Происходит небольшая заминка, когда он пытается налить мне вина в бокал. Мне не хочется пить, поэтому я быстро отказываюсь, сообщая, что выпиваю только дома. Уверена, его разрывает от любопытства почему, но он ничего не спрашивает. Вместо этого просит официанта запечатать бутылку, сказав, что передумал и заберет ее с собой.

Он не делает ни глотка этого вина. Как по мне, то он поступил достойно.

Но уже к той минуте Крейг перестает для меня существовать. С каждой секундой мое желание увидеть Тео распространяется по всему телу, как лесной пожар. К моменту оплаты счета за ужин я практически чешусь от нетерпения.

На выходе я блуждаю глазами в поиске Тео у бара, но его там нет.

Крейг везет меня домой, беспрерывно болтая под отвратительный ритм польки, орущий из его стерео. Он оставляет меня у входной двери, клюнув в щеку и пообещав позвонить.

Первое, что я делаю – скидываю каблуки и платье, после чего переодеваюсь в спортивный костюм. Затем босиком направляюсь на кухню и открываю бутылку вина. Подкрепленная стаканом жидкой храбрости, посылаю Тео сообщение.

«Земля в «Сумеречной зоне». Валяй, приятель со странностями».

Не проходит и тридцати секунд, как я получаю ответ.

«Он не принес тебе цветы».

В конце нет вопросительного знака. Это утверждение, а не вопрос, как будто ответ ему уже известен.

«Это не имеет никакого отношения к делу. Мы можем поговорить о том, что происходит?»

«Он не принес тебе цветы. И смотрит на тебя как на кусок плоти. Он даже поцеловал тебя, потому что знал, что я наблюдаю. Он никогда не будет заботиться о твоем сердце».

Это его способ объяснить свои поступки? Делаю глоток вина дрожащими руками. Перечитываю несколько раз его писанину, пытаясь решить, как лучше ответить.

Но я уже высказывала свои мысли. Он знает, что я сбита с толку и расстроена, но отказывается хоть что-либо мне объяснить.

– Я не могу этого сделать, Тео, – шепчу, читая его смс в последний раз. – Тут я умываю руки из этой чертовой неразберихи.

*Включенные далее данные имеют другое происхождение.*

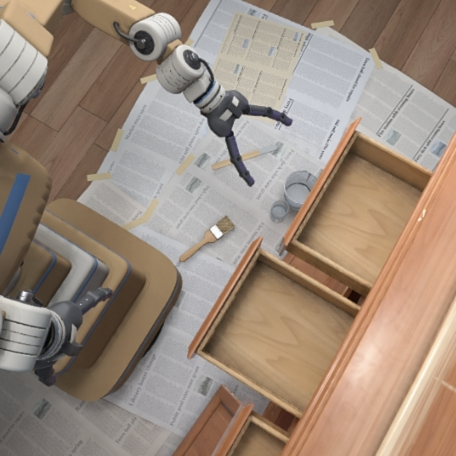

«Я отдала свое сердце давным-давно. С тех пор я уяснила, что некоторые открытые двери никогда не закроются. А двери, которые не могут открыться, никак не для меня».

Как я и предполагала, он хранит молчание. Его ответом становиться тишина.

Тео Валентайн – это дверь, которая останется закрытой навсегда.

* * *

Вечер хандры в состоянии излечить только ведерко мороженого и просмотр в постели старых фильмов. Несколько раз в течение ночи я чувствую, как меня тянет к окнам, но прижимаю подушку к лицу и дышу, пока желание посмотреть, нет ли Тео на пляже, не проходит.

То же самое происходит и в субботу. Обе ночи я сплю очень мало, но увиденные мною сны наполнены странными, тревожными образами.

В них я вижу свою свадьбу. Как иду по проходу к Кассу с букетом фиолетового душистого горошка в дрожащих руках. Но встречаюсь взглядом не с его небесно-голубыми глазами, когда он поднимает вуаль с моего лица, Они темные, как отражение луны на дне колодца, с плавающими тайнами и болью.

Еще я бегу по лабиринту высоких зеленых кустарников в лунном свете, следуя за кем-то, кого слышу, но не вижу. Шаги человека по влажной траве уверенные и быстрые, и с каждым поворотом я отдаляюсь от него все больше. В холодном ночном воздухе я выдыхаю белое облако, а сердце болезненно стучит, желая вырваться из груди. Я пытаюсь выкрикнуть его имя, но вместо этого горло покидает жалкий вой, похожий на печальный крик волчицы, ищущей свою потерянную половинку.

Мне снятся дети. Роддом с новорожденными, завернутыми в розовые и синие одеяльца. Я смотрю на них через окно, стучу кулаками по стеклу и кричу так громко, что пробуждаются призраки в радиусе километра.

Сны о денверских омлетах и лимонном пироге, о молниях в пустыне, о черных мощных машинах, проезжающих с ревом мимо меня на максимальной скорости.

И как часто бывает, мне снится кровь. Она просачивается в паутину трещин на асфальте, скользит по ладоням моих рук, тихо стекает по обнаженным бедрам во время моих рыданий. Я понимаю свою потерю еще до того, как гинеколог бормочет свои сожаления.

Я просыпаюсь, запыхавшаяся и потная, чувствуя, как будто что-то жизненно важное парит вокруг меня, чему я никак не могу внять. Когда звонит телефон, я все еще дезориентирована. Не глядя, отвечаю на звонок.